A large-scale study combining observational and genetic data has found that any alcohol consumption increases dementia risk, with no safe level identified. Published in BMJ Evidence Based Medicine, the research challenges previous beliefs about moderate drinking's benefits. Dementia risk rises linearly with alcohol intake, according to the analysis.

Researchers analyzed data from 559,559 participants in the US Million Veteran Program and UK Biobank, monitoring them for dementia over periods of 4 years in the US group and 12 years in the UK group. Over 90% of participants reported drinking alcohol, assessed via questionnaires and the AUDIT-C tool for hazardous patterns like binge drinking.

In observational analyses, a U-shaped association appeared, with non-drinkers and heavy drinkers (40 or more drinks weekly) facing 41-51% higher dementia risk compared to light drinkers (fewer than 7 drinks weekly). However, Mendelian randomization using genetic data from 2.4 million people revealed no such curve. Instead, dementia risk increased steadily with genetically predicted alcohol use.

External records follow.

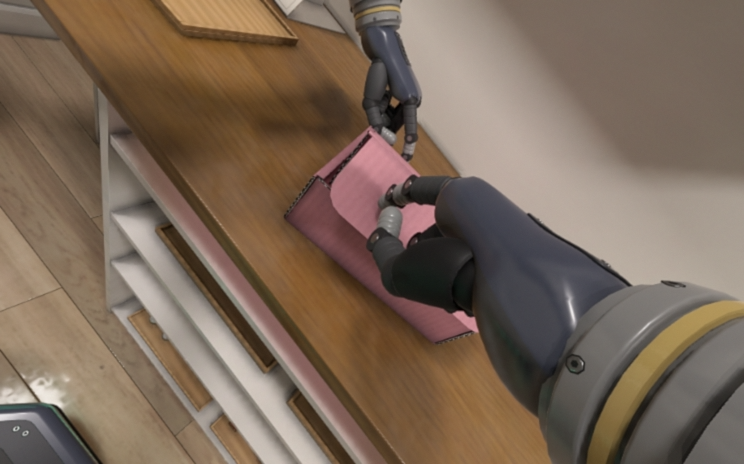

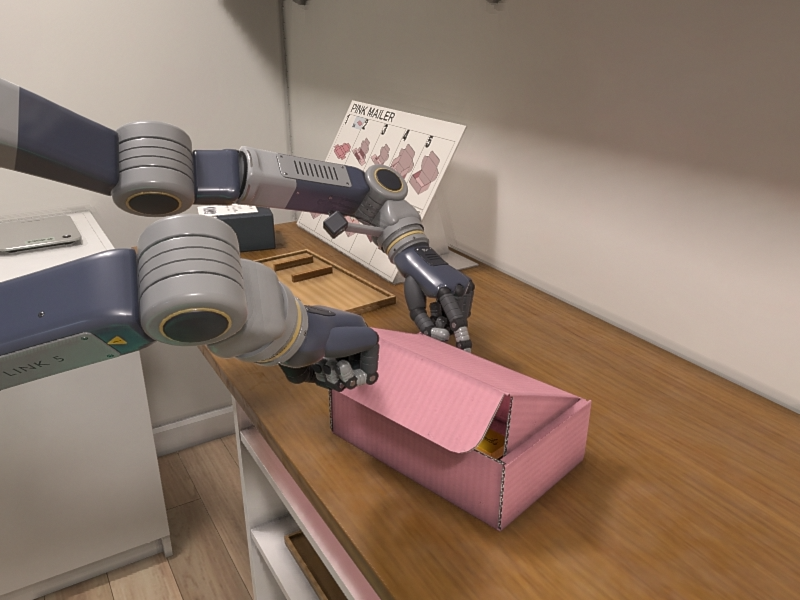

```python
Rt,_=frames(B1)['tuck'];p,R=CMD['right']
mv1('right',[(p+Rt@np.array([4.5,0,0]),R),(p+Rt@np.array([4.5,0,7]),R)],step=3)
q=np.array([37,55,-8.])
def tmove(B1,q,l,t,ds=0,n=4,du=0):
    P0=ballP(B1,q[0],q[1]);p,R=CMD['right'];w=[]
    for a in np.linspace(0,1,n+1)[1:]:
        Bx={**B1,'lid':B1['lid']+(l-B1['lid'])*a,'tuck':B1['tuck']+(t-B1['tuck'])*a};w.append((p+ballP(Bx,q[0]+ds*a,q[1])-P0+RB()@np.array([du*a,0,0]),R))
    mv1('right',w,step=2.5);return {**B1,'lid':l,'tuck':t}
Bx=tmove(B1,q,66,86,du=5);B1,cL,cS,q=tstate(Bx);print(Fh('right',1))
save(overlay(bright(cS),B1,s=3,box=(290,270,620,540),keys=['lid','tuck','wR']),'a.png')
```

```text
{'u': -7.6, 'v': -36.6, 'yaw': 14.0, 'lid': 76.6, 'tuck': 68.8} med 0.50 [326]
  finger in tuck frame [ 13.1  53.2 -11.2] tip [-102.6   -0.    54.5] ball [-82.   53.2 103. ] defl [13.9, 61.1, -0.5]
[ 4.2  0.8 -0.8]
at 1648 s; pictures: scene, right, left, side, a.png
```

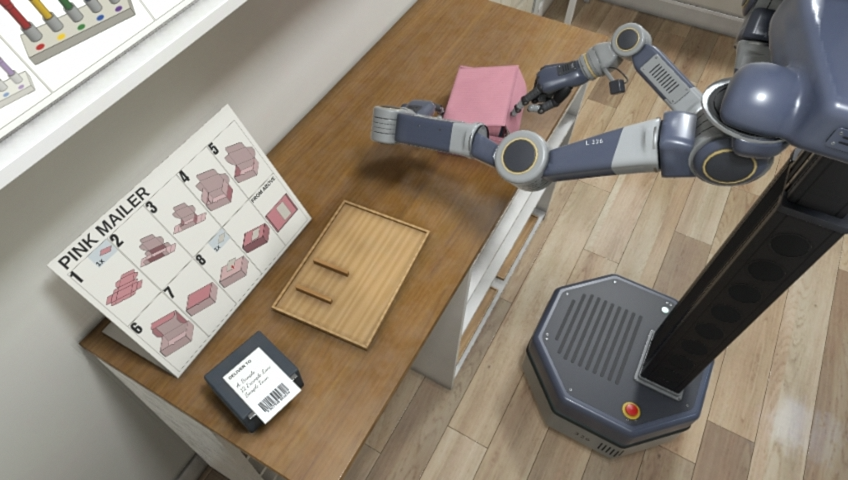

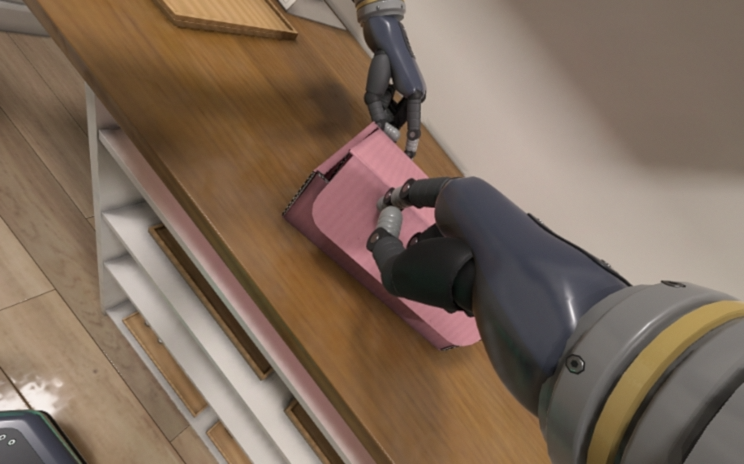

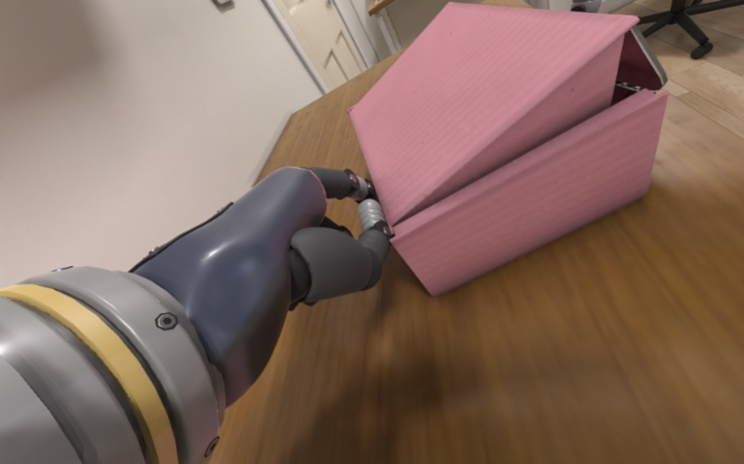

For instance, an extra 1-3 drinks per week linked to a 15% higher risk, while a doubling in genetic risk for alcohol dependency associated with a 16% increase. The study found no protective effects from low-level drinking, attributing past observational findings to reverse causation: people with early cognitive decline often reduce alcohol intake before diagnosis.

"Our study findings support a detrimental effect of all types of alcohol consumption on dementia risk, with no evidence supporting the previously suggested protective effect of moderate drinking," the researchers concluded. They noted limitations, including stronger associations among people of European ancestry due to sample sizes, and unverified assumptions in genetic methods.

The findings, involving diverse ancestries, urge reducing alcohol as a dementia prevention strategy, emphasizing the need to address reverse causation in prior studies.